Achievement of in-situ solid-to-solid conversion mechanism of thick ZnO-based anodes (30 mAh cm−2) in lean electrolyte environment for alkaline NiZn batteries

Abstract

Alkaline NiZn batteries exhibit promising prospects owing to the advantages on safety, cost, eco-compatibility and considerable energy density. Nevertheless, their commercialization is still under great restrictions owing to the poor cycling life. To overcome this challenge, it is critical to explore the charge storage behavior and the corresponding failure mechanism of full cells in practical environment with thick electrodes and lean electrolyte.
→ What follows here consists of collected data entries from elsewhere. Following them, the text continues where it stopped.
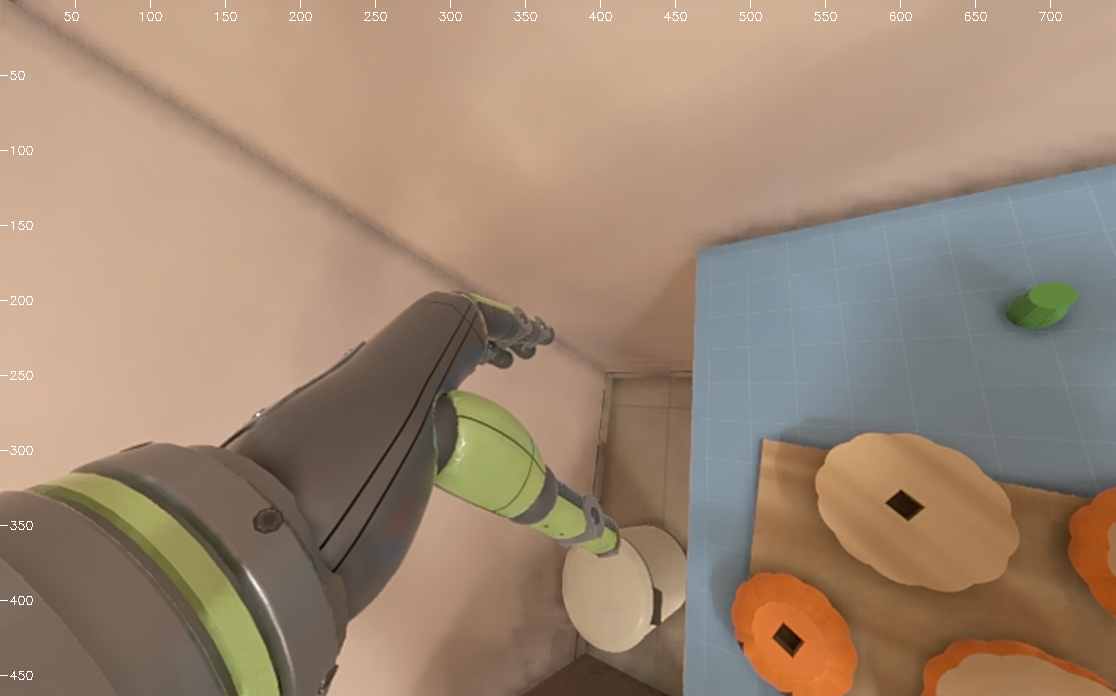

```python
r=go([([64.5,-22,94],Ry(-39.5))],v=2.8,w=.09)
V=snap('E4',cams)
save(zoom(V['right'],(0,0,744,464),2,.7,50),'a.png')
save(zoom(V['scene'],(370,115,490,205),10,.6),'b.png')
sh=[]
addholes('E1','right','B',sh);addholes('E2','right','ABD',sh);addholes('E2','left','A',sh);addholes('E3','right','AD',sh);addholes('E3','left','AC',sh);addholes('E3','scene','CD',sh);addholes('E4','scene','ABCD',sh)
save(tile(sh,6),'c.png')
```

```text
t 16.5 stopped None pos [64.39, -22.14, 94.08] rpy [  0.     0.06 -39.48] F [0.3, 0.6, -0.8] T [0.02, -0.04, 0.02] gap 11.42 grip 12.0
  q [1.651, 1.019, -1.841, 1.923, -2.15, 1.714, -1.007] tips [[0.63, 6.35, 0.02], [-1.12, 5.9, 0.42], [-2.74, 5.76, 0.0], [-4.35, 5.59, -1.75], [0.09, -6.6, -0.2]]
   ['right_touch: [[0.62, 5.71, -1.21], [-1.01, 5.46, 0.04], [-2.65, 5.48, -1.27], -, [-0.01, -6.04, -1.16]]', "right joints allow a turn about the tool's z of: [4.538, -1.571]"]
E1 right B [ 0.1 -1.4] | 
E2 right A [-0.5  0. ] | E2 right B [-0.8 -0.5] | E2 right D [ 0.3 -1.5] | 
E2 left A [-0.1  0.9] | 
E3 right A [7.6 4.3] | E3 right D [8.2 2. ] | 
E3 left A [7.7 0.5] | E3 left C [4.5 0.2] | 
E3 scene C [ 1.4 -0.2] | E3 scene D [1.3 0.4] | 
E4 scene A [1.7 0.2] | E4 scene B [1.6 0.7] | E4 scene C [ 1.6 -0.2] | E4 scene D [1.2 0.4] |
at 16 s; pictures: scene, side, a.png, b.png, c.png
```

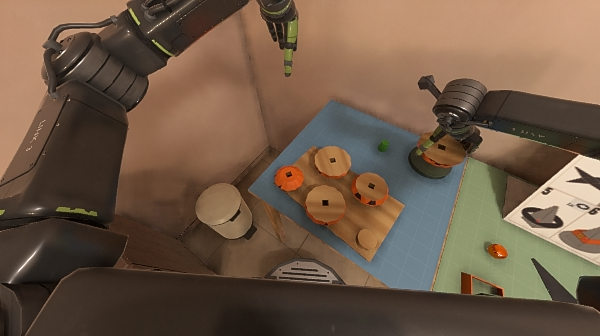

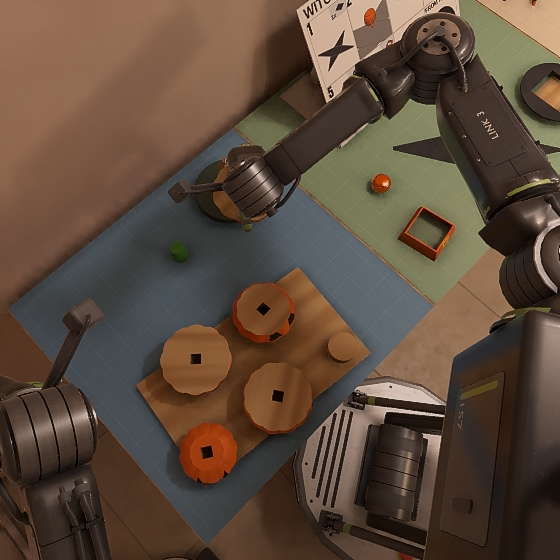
Herein, an in-situ ZnO↔Zn conversion dominate mechanism is accomplished in the system assembled with ZnO@C as anode with 100 % depth of charge (DOC) and a charge capacity of ~30 mAh cm⁻², which can induce all the Zn formed in the core, resulting in dendrites and deformation-free charging. With a lower DOC of ~33 %, the cell can be well remained for ~320 cycles with a high average coulombic efficiency of ~93 % cycled at 10 mA cm⁻²/10 mAh cm⁻². Even after the cell failure, there is still no dendrites or passivation on the anode. Yet, Zn phase dominates the anode, and obvious polarization increase can be detected accompanied by the decrease of pH. Therefore, water decomposition, and mismatch of reaction kinetics of anode and cathode are proposed to be the main reason of cell failure.